0.07 <H / L <0.50 (1)
0.2 <H / L <0.4 (1a)
However,
H: distance between principal points of the cemented lens (3A) and the rear positive lens (3B)
L: total length of the projection lens,
It is.
[0021]
When the value goes below the lower limit of conditional expression (1), the cemented lens (3A) tends to have an opposite meniscus shape (that is, a meniscus shape having a concave surface facing the reduction side), which causes a decrease in optical performance. Become. On the other hand, when the value exceeds the upper limit of the conditional expression (1), the distance between the cemented lens (3A) and the positive lens (3B) becomes too large, and the total length is increased. From this point of view, the conditional expression (1a) defines an even more preferable conditional range among the conditional ranges of the conditional expression (1), and satisfies the conditional expression (1), preferably the conditional expression (1a). This makes it possible to achieve compactness while maintaining high optical performance.
[0022]
As in the second and third embodiments, it is desirable that the cemented lens (3A) has a meniscus shape having a negative refractive power in total with its concave surface facing the enlargement side. When the cemented lens (3A) of the third group (Gr3) is formed into a meniscus shape having a concave surface facing the enlargement side, the peripheral portion of the meniscus shape acts to make the outermost ray approach the optical axis (AX). Therefore, the diameter of the lens on the enlargement side can be reduced. Further, by giving the negative refractive power in the meniscus shape in total, the effect can be further enhanced. Reducing the diameter of the enlargement side lens is effective in reducing the size of the optical configuration of the entire projector.
[0023]
It is also desirable to have a stop (ST) between the cemented lens (3A) and the positive lens (3B) behind it. In the lens system as in each of the embodiments, when the stop (ST) is arranged between the cemented lens (3A) and the positive lens (3B), the stop (ST) can be used both for securing the optical performance and for suppressing the size. The balance between the numbers of lenses before and after ST) is improved. If the stop (ST) is arranged before this, the number of lenses before the stop (ST) decreases, so that aberrations such as distortion cannot be completely controlled.

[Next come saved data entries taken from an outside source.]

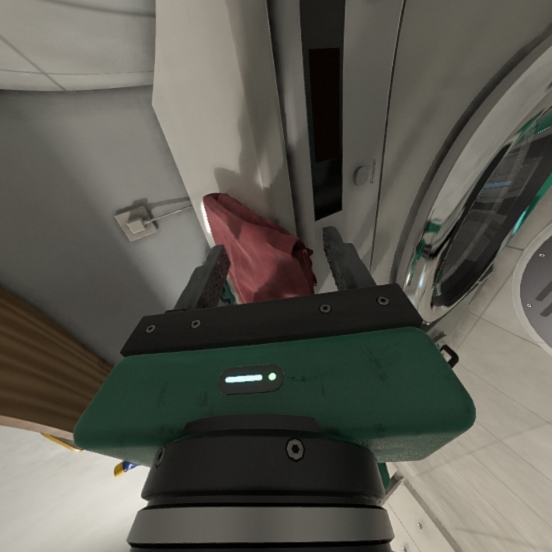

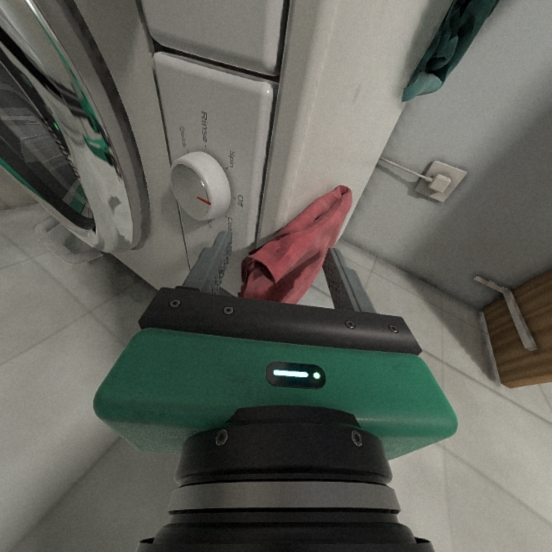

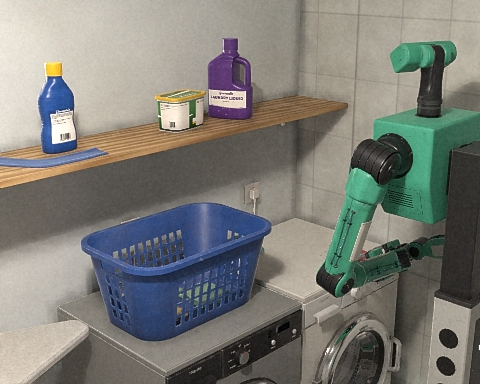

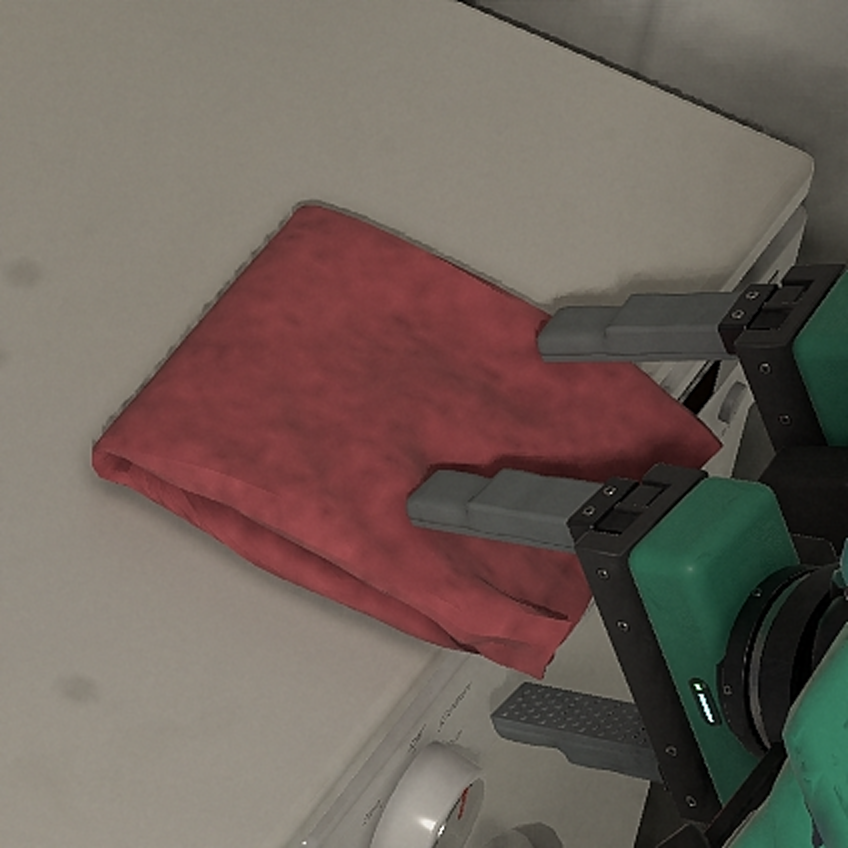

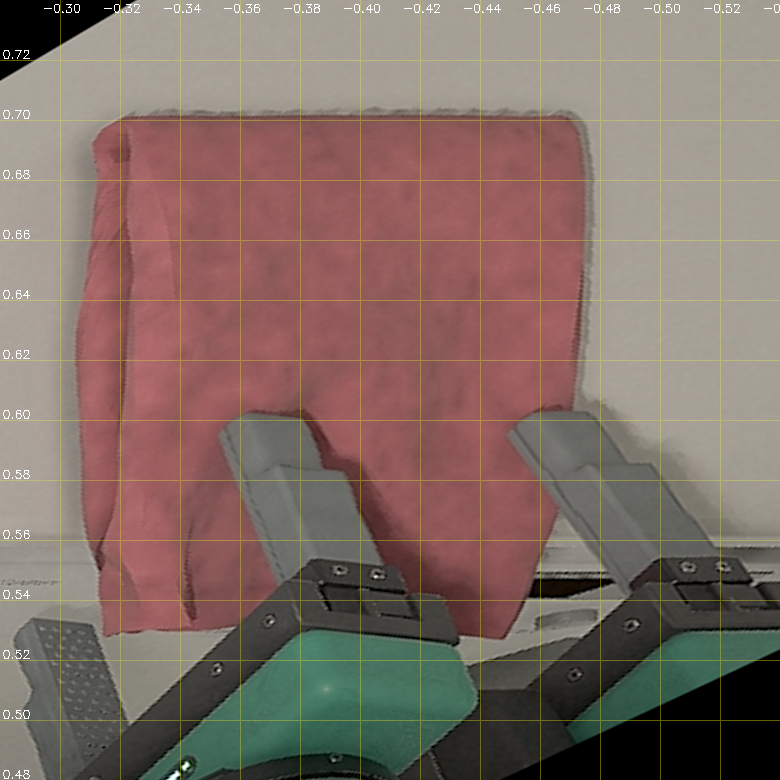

Further, since the cemented lens (3A) disappears before the stop (ST), it becomes difficult to control chromatic aberration. Conversely, if the stop (ST) is arranged behind this, the front lens tends to be large. In addition, the number of lenses required to make the lens telecentric behind the stop (ST) (that is, the light beam is largely bent) is reduced, which may lead to deterioration in performance.
[0024]
In the third embodiment, one aspherical surface is used for the first lens unit (Gr1). As described above, it is preferable to have at least one aspheric surface in at least one of the first group (Gr1) to the fifth group (Gr5) for aberration correction, and to perform aberration correction more effectively. It is preferable that at least one lens surface of each of the lens groups (Gr1 to Gr5) is formed as an aspheric surface. Further, as in each embodiment, by fixing the first group (Gr1) having negative power during zooming, the lens diameter of the first group (Gr1) can be reduced. For example, even when the focusing method based on the single-unit extension is employed, the mechanical configuration of the first unit (Gr1) is simplified and the unit is compact in the radial direction. Therefore, a compact zoom lens can be obtained as a whole in the radial direction.
[0025]
In each of the embodiments, only a refraction lens that deflects an incident light beam by refraction (that is, a lens of a type in which deflection is performed at an interface between media having different refractive indices) is used. Absent. For example, a diffractive lens that deflects an incident light beam by diffraction, a hybrid refractive / diffractive lens that deflects an incident light beam by a combination of diffraction and refraction, and a refractive index distribution type that deflects an incident light beam according to a refractive index distribution in a medium. A lens or the like may be used. Further, by arranging a surface having no optical power (for example, a reflecting surface, a refracting surface, and a diffractive surface) in the optical path, the optical path may be bent before, after, or in the middle of the projection lens. The bending position may be set as needed, and it is possible to achieve a compact and thin projector by appropriately bending the optical path.
[0026]
【Example】
Hereinafter, the projection lens according to the present invention will be described more specifically with construction data and the like. Examples 1 to 3 given here as examples correspond to the above-described first to third embodiments, respectively, and are lens configuration diagrams (FIGS. 1 to 3) showing the first to third embodiments. ) Shows the corresponding lens configurations of Examples 1 to 3, respectively. In the construction data of each embodiment, ri (i = 1, 2, 3,...) Is the radius of curvature (mm) of the i-th surface counted from the enlargement side, and di (i = 1, 2, 3,. ..) indicate the i-th axial top surface distance (mm) counted from the enlargement side, and Ni (i = 1, 2, 3,...), Νi (i = 1, 2, 3,. .) Indicate the refractive index (Nd) and Abbe number (νd) of the i-th optical element counted from the enlargement side with respect to the d-line. Surfaces marked with an asterisk (*) in the radius of curvature ri are aspherical surfaces (refracting optical surfaces having an aspherical surface, surfaces having a refracting action equivalent to an aspherical surface, and the like), and the following expression representing the aspherical surface shape ( AS). In the construction data, the distance between the upper surfaces of the axes that changes during zooming is variable air from the telephoto end (long focal length end, T) to the middle (intermediate focal length state, M) to the wide angle end (short focal length end, W). The interval. Other than the focal length (f, mm) and F number (FNO) of the entire system in each focal length state, the corresponding data of the conditional expression (1) and the aspherical data (however, omitted when Ai = 0). It is shown together with the data of
[0027]
^{X (h) = (C0 ·} h 2) / {1 + √ (1-ε · C0 2 · h 2)} + (A4 · h 4 + A6 · h 6 + A8 · h 8 + A10 · h 10) ... (AS)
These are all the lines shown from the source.